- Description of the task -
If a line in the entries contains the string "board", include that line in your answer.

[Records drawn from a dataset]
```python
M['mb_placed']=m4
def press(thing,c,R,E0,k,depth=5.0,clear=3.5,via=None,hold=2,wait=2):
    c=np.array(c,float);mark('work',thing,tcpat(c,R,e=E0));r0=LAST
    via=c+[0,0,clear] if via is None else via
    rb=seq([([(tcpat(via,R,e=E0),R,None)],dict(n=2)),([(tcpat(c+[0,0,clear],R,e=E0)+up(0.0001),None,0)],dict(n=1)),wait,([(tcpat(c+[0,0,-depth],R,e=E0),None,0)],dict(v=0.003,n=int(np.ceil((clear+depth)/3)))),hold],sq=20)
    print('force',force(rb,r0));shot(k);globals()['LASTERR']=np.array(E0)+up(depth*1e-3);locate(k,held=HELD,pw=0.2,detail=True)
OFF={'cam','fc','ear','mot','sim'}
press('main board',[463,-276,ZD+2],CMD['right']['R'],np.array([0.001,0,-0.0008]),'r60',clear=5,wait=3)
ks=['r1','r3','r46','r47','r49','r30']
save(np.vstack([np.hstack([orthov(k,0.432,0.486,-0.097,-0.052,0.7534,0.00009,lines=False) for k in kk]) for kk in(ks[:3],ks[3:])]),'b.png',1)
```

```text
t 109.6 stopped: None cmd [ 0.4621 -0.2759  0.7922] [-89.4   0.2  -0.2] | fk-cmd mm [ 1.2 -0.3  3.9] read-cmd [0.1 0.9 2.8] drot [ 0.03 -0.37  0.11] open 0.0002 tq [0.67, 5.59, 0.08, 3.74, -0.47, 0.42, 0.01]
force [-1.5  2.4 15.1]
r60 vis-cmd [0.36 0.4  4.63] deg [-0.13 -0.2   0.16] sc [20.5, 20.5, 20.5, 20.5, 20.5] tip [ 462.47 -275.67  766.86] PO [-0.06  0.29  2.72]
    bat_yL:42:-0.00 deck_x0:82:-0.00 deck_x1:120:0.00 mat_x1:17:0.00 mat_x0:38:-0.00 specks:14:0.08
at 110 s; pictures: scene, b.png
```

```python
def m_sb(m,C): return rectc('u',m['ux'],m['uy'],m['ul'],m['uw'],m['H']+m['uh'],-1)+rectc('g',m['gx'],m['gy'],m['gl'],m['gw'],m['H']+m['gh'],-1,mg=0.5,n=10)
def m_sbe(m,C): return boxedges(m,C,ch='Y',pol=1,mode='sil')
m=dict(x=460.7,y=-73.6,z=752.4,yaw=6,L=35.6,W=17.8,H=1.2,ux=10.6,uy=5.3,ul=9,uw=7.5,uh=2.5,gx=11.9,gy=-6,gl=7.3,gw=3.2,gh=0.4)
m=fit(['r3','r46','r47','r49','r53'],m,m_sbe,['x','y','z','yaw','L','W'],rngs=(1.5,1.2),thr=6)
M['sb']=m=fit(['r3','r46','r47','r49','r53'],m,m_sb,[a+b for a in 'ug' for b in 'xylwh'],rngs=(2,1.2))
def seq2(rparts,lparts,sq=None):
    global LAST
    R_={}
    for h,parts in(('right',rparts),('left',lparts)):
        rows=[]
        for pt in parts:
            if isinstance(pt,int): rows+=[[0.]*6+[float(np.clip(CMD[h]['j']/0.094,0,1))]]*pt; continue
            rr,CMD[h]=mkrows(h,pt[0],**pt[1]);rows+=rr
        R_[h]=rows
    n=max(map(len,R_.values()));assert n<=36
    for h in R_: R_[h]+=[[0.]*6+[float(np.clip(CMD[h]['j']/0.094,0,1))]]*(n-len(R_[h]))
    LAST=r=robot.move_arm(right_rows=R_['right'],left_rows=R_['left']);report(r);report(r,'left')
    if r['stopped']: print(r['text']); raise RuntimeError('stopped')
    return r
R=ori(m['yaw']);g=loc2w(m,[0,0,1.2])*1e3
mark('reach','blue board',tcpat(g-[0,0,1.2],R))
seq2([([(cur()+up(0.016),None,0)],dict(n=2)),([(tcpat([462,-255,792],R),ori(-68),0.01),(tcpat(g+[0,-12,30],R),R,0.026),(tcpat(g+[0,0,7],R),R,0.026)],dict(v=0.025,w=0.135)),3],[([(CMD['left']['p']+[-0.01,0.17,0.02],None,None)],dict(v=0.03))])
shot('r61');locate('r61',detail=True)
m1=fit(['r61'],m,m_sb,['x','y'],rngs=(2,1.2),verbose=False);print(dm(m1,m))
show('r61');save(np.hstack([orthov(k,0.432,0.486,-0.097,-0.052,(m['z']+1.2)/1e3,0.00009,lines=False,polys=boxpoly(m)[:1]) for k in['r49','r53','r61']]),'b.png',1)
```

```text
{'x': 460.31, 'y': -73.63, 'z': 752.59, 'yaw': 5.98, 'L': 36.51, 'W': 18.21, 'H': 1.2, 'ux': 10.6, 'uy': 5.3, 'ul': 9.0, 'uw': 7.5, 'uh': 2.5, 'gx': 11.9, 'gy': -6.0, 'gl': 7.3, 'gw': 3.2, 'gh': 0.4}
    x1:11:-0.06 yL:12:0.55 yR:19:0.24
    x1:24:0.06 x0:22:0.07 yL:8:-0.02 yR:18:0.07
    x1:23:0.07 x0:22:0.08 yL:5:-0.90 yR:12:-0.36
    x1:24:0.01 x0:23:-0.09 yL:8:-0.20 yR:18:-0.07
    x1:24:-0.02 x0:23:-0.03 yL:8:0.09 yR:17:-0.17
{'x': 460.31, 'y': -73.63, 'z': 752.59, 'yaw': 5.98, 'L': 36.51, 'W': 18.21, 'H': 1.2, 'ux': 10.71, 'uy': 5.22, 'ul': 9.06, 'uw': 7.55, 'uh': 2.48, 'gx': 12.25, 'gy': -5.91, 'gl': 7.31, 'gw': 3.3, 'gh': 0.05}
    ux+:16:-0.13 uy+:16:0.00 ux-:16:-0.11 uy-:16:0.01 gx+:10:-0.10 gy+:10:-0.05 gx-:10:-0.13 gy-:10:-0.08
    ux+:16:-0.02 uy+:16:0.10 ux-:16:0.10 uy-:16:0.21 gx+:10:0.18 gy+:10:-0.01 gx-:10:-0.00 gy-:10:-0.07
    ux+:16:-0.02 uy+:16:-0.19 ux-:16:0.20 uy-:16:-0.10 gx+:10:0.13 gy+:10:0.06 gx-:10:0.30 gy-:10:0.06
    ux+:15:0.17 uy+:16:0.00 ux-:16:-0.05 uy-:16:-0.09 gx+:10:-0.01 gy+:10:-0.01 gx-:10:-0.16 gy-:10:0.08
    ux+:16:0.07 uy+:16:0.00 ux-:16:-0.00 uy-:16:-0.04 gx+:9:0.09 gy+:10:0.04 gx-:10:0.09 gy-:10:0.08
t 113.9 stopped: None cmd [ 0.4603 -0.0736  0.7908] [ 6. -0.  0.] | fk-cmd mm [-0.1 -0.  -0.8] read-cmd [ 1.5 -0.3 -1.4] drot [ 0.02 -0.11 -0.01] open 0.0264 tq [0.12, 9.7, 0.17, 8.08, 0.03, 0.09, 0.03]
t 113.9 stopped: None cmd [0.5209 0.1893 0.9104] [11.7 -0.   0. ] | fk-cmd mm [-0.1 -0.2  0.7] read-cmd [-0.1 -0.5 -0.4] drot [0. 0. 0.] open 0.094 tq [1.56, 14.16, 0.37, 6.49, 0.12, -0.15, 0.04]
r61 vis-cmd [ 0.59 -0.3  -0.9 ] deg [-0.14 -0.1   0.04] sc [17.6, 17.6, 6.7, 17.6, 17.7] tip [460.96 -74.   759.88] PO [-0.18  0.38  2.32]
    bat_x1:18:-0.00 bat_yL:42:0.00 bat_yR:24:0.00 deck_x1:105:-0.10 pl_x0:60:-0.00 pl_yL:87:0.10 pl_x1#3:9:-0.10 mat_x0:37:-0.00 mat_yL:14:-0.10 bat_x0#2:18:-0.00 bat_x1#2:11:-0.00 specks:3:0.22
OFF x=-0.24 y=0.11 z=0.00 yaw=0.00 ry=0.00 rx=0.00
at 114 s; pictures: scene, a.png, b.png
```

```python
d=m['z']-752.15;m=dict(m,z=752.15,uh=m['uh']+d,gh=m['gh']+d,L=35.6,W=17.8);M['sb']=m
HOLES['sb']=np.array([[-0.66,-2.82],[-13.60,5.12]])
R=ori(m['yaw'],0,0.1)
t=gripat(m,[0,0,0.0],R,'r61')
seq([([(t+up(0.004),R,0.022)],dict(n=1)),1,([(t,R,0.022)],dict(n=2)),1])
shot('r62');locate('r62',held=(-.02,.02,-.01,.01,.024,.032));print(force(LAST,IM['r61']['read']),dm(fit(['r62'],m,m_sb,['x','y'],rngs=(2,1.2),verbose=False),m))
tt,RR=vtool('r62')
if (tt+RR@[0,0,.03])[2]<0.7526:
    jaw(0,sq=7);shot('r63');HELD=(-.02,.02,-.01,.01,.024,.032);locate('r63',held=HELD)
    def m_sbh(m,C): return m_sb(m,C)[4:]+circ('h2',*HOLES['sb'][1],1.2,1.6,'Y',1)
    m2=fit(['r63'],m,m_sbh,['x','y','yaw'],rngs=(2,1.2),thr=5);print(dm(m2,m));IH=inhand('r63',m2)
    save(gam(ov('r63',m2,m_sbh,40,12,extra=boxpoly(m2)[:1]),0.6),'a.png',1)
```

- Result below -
press('main board',[463,-276,ZD+2],CMD['right']['R'],np.array([0.001,0,-0.0008]),'r60',clear=5,wait=3)
mark('reach','blue board',tcpat(g-[0,0,1.2],R))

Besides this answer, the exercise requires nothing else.